3D-printed gun parts

Filed under: Technology — Tags: , — Nicholas @ 11:19

3D printing is becoming much more interesting every day:

Cody Wilson, like many Texan gunsmiths, is fast-talkin’ and fast-shootin’—but unlike his predecessors in the Lone Star State, he’s got 3D printing technology to help him with his craft.

Wilson’s nonprofit organization, Defense Distributed, released a video this week showing a gun firing off over 600 rounds—illustrating what is likely to be the first wave of semi-automatic and automatic weapons produced by the additive manufacturing process.

Last year, his group famously demonstrated that it could use a 3D-printed “lower” for an AR-15 semi-automatic rifle—but the gun failed after six rounds.

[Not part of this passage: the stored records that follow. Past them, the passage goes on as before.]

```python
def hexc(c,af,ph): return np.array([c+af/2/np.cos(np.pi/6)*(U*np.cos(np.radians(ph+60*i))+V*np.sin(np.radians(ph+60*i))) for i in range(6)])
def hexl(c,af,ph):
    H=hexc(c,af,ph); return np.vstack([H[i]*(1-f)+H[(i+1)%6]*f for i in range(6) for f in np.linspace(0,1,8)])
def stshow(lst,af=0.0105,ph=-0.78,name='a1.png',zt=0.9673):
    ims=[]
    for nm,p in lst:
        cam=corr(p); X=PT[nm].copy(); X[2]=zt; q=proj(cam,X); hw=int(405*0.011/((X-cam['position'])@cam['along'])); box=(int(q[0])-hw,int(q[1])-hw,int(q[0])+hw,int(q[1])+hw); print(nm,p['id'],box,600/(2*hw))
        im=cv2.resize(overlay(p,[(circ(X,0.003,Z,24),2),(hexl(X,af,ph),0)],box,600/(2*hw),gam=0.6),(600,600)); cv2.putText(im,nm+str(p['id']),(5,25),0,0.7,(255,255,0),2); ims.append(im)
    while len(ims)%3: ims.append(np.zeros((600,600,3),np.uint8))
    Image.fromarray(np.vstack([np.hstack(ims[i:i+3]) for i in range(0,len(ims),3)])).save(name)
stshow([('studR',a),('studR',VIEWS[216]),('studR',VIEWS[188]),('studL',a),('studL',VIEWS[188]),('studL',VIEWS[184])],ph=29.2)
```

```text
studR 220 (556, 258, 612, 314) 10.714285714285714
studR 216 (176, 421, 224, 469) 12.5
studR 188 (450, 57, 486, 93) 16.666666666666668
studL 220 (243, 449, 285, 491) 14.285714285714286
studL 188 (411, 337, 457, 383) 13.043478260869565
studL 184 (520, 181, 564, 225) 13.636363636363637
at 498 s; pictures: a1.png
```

Now, after some re-tooling, Defense Distributed has shown that it has fixed the design flaws and a gun using its lower can seemingly fire for quite a while. (The AR-15 is the civilian version of the military M16 rifle.)

The lower, or “lower receiver” part of a firearm, is the crucial part that contains all of the gun’s operating parts, including the trigger group and the magazine port. (Under American law, the lower is what’s defined as the firearm itself.) The AR is designed to be modular, meaning it can receive different types of “uppers” (barrels) as well as different-sized magazines.

H/T to Marina Stover for the link.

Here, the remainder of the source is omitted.